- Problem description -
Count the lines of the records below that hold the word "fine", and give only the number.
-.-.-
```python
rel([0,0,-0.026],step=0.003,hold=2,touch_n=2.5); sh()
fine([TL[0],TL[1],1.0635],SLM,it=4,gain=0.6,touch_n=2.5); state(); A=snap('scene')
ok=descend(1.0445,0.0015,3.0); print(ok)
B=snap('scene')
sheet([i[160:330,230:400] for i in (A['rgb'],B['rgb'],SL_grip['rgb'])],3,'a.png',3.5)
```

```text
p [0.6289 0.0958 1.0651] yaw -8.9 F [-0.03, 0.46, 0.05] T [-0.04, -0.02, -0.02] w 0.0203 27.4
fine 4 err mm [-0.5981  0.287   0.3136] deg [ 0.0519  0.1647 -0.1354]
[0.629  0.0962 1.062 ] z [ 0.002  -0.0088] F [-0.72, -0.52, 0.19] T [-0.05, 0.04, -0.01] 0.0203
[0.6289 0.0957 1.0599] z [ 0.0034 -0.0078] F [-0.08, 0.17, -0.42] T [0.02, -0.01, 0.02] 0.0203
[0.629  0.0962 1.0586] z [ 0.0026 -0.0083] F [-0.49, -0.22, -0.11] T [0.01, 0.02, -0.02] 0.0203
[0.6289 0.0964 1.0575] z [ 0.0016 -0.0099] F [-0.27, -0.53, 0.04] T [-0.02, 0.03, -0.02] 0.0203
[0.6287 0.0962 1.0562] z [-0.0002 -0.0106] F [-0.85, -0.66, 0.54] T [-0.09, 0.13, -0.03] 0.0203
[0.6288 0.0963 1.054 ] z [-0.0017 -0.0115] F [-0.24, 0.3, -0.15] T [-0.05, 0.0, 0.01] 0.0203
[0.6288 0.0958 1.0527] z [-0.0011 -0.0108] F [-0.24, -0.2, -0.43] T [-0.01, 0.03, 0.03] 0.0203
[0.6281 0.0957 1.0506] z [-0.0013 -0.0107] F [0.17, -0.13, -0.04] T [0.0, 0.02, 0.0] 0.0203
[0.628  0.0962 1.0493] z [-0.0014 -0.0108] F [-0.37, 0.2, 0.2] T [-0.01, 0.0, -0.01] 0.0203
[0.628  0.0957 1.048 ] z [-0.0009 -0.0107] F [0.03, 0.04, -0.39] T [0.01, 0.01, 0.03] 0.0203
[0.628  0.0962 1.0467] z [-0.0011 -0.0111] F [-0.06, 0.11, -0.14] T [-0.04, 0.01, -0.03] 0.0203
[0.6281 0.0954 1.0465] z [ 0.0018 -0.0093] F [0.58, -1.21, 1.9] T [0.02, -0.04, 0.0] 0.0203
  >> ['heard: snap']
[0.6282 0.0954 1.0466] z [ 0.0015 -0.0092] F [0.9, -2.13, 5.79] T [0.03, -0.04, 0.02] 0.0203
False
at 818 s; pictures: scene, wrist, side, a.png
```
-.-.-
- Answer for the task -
2